Associate Team involved in the International Lab: Data@Exascale 2
  • Project Acronym: Data@Exascale 2.

  • Project Title: Convergent Data Storage and Processing Approaches for Exascale Computing and Big Data Analytics.

  • International Partner:

    • Argonne National Laboratory (United States) — Mathematics and Computer Science Division (MCS) — Rob Ross.

  • Start year: 2013.

  • URL: http://www.irisa.fr/kerdata/data-at-exascale/.

  • Description: In the past few years, countries including United States, the European Union, Japan and China have set up aggressive plans to get closer to what appears to be the next goal in terms of high-performance computing (HPC): Exaflop computing, a target which is now considered reachable by the next-generation supercomputers in 2020-2023. While these government-led initiatives have naturally focused on the big challenges of Exascale for the development of new hardware and software architectures, the quite recent emergence of the Big Data phenomenon introduces what could be called a tectonic shift that is impacting the entire research landscape for Exascale computing. As data generation capabilities in most science domains are now growing substantially faster than computational capabilities, causing these domains to become data-intensive, new challenges appeared in terms of volumes and velocity for data to be stored, processed and analyzed on the future Exascale machines.

    To face the challenges generated by the exponential data growth (a general phenomenon in many fields), a certain progress has already been made in the recent years in the rapidly-developing, industry-led field of cloud-based Big Data analytics, where advanced tools emerged, relying on machine-learning techniques and predictive analytics.

    Unfortunately, these advances cannot be immediately applied to Exascale computing: the tools and cultures of the two worlds, HPC (High-Performance Computing) and BDA (Big Data Analytics) have developed in a divergent fashion (in terms of major focus and technical approaches), to the detriment of both.
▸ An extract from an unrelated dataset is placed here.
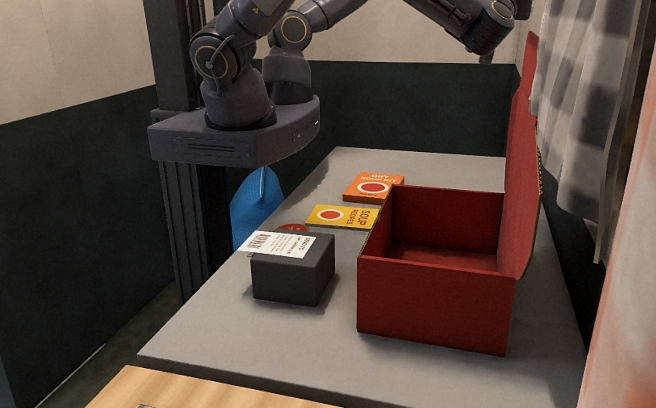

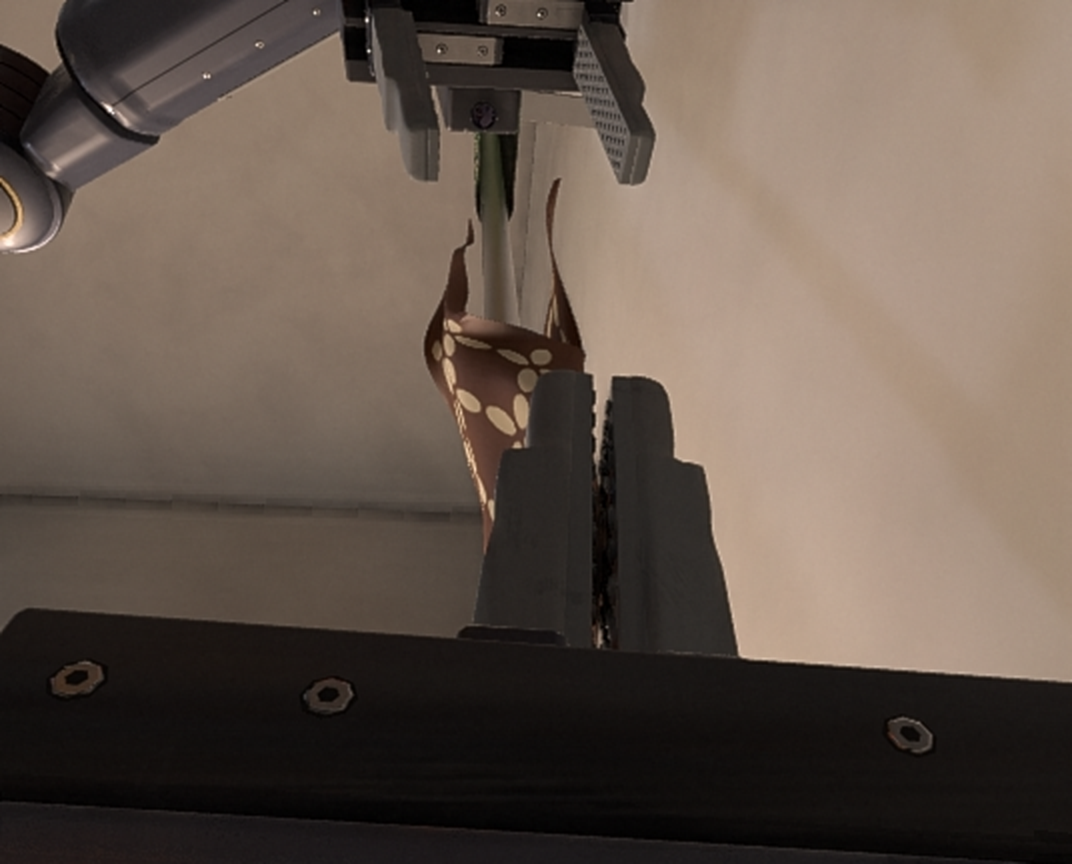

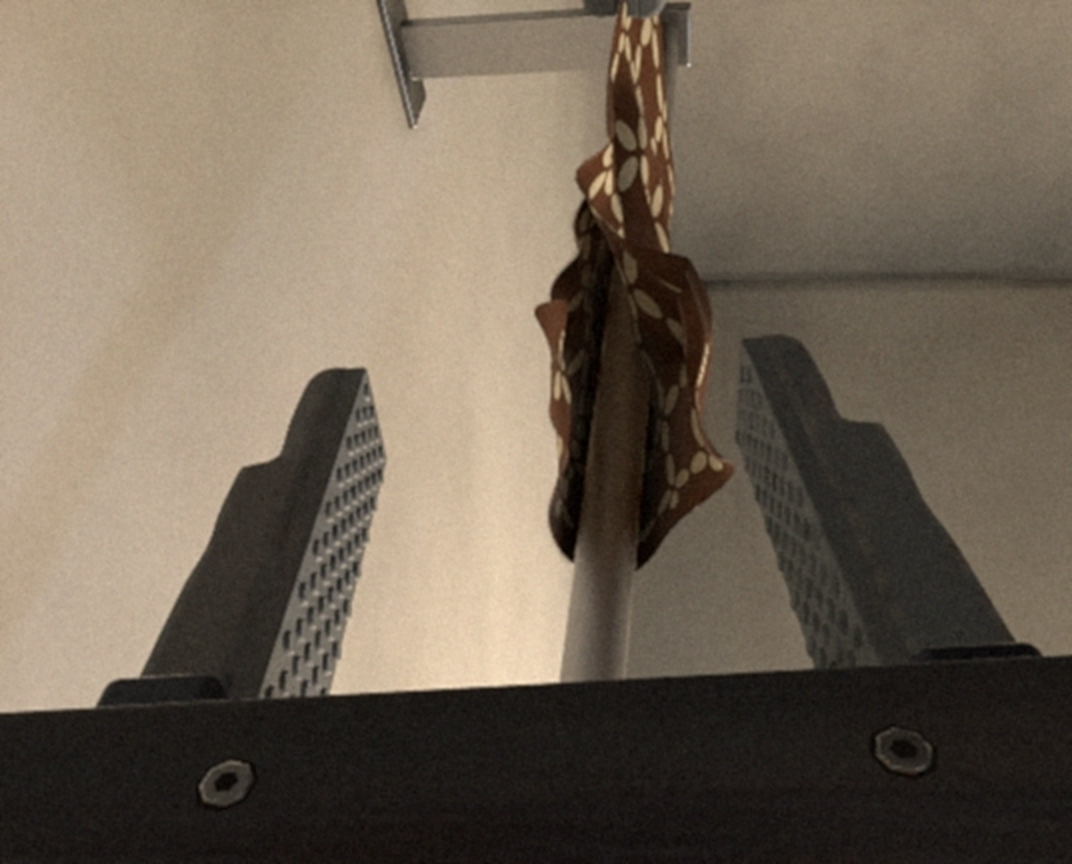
The two worlds share however multiple similar challenges and unification now appears as essential in order to address the future challenges of major application domains that can benefit from both.

    The scientific program we propose for the Data@Exascale 2 Associate Team is defined from this new, highly-strategic perspective and builds on the idea that the design of innovative approaches to data I/O, storage and processing allowing Big Data analytics techniques and the newest HPC architectures to leverage each other clearly appears as a key catalyst factor for the convergence process.

Inria International Partners

DataCloud@Work
  • Title: DataCloud@Work.

  • International Partner:

    • Polytechnic University of Bucharest (Romania), Computer Science Department, Nicolae Tapus and Valentin Cristea.

  • Duration: 4 years.

  • Start year: 2013. The status of IIP was established right after the end of our former DataCloud@work Associate Team (2010–2012).

  • URL: https://www.irisa.fr/kerdata/doku.php?id=cloud_at_work:start.

  • Description: Our research topics address the area of distributed data management for cloud services, focusing on autonomic storage. The goal is explore how to build an efficient, secure and reliable storage IaaS for data-intensive distributed applications running in cloud environments by enabling an autonomic behavior.

Informal International Partners

  • National University of Singapore (NUS): We collaborate on resource management for workflows in the cloud and optimizing graph processing in geo-distributed data-centers.